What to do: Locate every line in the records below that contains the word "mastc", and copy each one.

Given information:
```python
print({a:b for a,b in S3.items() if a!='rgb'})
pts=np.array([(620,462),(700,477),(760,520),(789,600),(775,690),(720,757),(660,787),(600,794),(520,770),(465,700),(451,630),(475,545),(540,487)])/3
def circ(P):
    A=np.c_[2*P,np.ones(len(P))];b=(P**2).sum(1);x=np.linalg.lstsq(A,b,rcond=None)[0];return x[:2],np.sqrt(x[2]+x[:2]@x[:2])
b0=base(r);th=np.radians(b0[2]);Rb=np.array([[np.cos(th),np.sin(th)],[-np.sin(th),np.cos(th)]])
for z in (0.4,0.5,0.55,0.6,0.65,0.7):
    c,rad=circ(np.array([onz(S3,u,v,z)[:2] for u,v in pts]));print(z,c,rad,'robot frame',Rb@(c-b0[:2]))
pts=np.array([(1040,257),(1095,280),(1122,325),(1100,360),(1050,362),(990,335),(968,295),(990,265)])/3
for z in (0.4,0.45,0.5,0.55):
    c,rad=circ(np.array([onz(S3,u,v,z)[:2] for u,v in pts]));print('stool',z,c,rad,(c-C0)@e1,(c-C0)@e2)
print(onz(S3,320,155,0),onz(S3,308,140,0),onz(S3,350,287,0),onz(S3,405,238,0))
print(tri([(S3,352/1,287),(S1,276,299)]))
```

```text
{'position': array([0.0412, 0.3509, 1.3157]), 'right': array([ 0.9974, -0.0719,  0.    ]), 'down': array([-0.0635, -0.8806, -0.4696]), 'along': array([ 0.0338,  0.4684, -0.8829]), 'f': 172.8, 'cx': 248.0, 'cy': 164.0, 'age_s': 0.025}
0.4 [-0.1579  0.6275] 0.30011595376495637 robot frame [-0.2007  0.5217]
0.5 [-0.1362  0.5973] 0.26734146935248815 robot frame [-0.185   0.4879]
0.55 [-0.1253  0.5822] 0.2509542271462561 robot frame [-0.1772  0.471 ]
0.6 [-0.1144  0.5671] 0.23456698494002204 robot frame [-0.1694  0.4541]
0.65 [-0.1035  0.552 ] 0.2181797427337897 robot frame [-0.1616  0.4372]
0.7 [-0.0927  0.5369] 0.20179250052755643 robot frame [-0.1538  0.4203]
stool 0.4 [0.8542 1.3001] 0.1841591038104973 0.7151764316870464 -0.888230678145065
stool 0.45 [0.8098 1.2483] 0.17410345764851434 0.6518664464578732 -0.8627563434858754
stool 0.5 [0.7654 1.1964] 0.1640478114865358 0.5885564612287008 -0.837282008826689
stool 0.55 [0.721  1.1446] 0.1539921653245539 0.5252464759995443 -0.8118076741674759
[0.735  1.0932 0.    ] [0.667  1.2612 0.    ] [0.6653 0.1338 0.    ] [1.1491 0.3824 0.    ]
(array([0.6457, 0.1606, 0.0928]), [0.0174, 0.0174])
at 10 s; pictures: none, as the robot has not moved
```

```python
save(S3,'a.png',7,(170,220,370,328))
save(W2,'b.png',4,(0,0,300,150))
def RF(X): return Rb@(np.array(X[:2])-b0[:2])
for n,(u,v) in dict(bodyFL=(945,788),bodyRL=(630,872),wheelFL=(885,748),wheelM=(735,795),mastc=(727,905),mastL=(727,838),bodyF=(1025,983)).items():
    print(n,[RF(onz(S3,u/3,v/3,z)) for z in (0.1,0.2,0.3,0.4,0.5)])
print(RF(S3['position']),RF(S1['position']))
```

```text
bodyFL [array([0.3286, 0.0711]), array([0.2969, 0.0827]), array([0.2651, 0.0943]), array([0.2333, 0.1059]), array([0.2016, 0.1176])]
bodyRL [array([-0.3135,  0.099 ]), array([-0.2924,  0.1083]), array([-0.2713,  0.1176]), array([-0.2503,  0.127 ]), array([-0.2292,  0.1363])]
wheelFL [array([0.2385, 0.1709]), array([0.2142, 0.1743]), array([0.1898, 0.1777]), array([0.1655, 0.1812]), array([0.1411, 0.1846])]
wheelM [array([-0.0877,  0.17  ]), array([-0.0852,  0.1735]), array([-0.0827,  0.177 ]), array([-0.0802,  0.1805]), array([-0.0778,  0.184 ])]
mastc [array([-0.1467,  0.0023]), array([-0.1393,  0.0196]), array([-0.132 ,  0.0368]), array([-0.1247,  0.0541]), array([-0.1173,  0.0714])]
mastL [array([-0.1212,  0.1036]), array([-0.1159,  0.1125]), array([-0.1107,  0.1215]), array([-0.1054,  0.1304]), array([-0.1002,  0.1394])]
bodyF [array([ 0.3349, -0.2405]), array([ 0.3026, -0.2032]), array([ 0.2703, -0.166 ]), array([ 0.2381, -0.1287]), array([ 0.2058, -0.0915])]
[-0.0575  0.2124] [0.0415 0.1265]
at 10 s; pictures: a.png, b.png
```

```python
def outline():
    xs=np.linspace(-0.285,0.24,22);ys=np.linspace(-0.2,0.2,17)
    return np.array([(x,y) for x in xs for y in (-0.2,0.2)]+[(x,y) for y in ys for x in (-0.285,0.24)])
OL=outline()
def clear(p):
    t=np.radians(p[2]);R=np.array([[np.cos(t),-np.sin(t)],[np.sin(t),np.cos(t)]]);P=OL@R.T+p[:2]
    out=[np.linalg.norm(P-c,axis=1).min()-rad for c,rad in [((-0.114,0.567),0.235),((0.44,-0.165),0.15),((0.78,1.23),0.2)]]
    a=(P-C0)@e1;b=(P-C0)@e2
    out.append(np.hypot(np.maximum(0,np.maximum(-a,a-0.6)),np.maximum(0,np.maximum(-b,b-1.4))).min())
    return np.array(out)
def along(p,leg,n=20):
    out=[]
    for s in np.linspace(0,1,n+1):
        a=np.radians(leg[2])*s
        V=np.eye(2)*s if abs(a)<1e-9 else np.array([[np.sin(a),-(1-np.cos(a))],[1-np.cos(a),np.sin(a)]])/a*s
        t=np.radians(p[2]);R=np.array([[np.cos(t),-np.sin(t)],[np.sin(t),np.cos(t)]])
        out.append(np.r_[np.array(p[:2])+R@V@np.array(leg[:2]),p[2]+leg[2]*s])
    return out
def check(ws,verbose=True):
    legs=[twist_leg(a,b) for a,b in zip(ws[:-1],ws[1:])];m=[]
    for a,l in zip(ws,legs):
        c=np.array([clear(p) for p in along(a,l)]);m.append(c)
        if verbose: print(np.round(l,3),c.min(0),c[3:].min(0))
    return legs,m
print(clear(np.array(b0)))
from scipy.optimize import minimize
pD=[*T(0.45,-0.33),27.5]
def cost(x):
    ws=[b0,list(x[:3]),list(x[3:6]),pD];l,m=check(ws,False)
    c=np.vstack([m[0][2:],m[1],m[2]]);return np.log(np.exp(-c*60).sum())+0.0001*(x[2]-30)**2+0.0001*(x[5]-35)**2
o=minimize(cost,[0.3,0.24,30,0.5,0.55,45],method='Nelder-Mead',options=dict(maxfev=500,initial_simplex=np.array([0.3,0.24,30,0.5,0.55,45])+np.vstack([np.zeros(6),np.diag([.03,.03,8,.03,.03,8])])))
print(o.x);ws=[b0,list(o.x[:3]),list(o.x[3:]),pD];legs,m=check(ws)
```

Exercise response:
for n,(u,v) in dict(bodyFL=(945,788),bodyRL=(630,872),wheelFL=(885,748),wheelM=(735,795),mastc=(727,905),mastL=(727,838),bodyF=(1025,983)).items():
mastc [array([-0.1467,  0.0023]), array([-0.1393,  0.0196]), array([-0.132 ,  0.0368]), array([-0.1247,  0.0541]), array([-0.1173,  0.0714])]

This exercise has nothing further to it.